Frederick Morgan Padelford (1875–1942), pronounced Pa-DEL-ford, was an American professor and author. He worked at the University of Washington in Seattle for 41 years. He chaired the English Department and served as dean of the graduate school. The Orbis Cascade Alliance has a collection of his papers.

Padelford graduated with a B.A. from Colby College (1896) and a PhD from Yale (1899). He also received an LLD from Mills College in 1936.

He was a Spenserian scholar. A review of one of his works described him as writing with great spirit and mastery of evidence.

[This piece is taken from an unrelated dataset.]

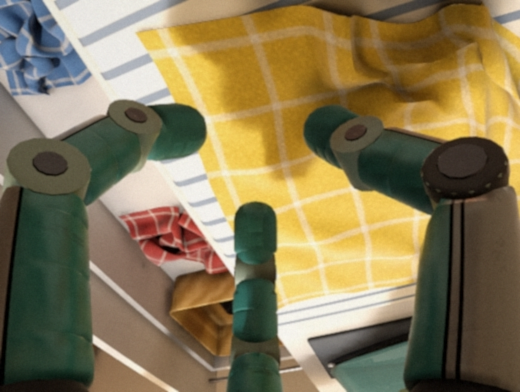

He married Jessie Elizabeth (Bessie) Pepper (1874–1967). Her father was President of Colby College. Their children were Morgan, Charlie, Eunice, and Philip Sidney Padelford (June 8, 1912 – October 12, 2009).

Padelford Hall, a building on the University of Washington Seattle campus, is named in his honor.

==Bibliography==
- The Political and Ecclesiastical Allegory of the First Book of the Faerie Queene (1911) published by Ginn and Company in Boston
- Early sixteenth century lyrics
- Old English musical terms
- Select translations from Scaliger's Poetics by Frederick Morgan Padelford.
- Samuel Osborne, janitor, about "Janitor Sam" Osborne, an African American whose history and treatment at Colby College is controversial and for whom the president's house at Colby is now named.
- The comedy of errors, by William Shakespeare, ed. by Frederick Morgan Padelford, New York, Macmillan, 1912
- "Poems of Henry Howard", article
- Spenser Allusions : In the Sixteenth and Seventeenth Centuries, compiled by Frederick Morgan Padelford, edited by William Wells
- George Dana Boardman Pepper: a Biographical Sketch by Frederick Morgan Padelford, published by L. Phillips, 1914
- Essays on the Study and Use of Poetry by Plutarch and Basil the Great, Volume 15 by Frederick Morgan Padelford, published by H. Holt, 1902
- The Songs of Rawlinson Ms. C813, Issue 1 by Frederick Morgan Padelford and Allen Rogers Benham, 1909
- The Axiochus of Plato by Plato, translated by Edmund Spenser, edited by Frederick Morgan Padelford
- "The Gothic Spirit in Shakespeare." South Atlantic Quarterly 1 July 1916; 15 (3): 223–240.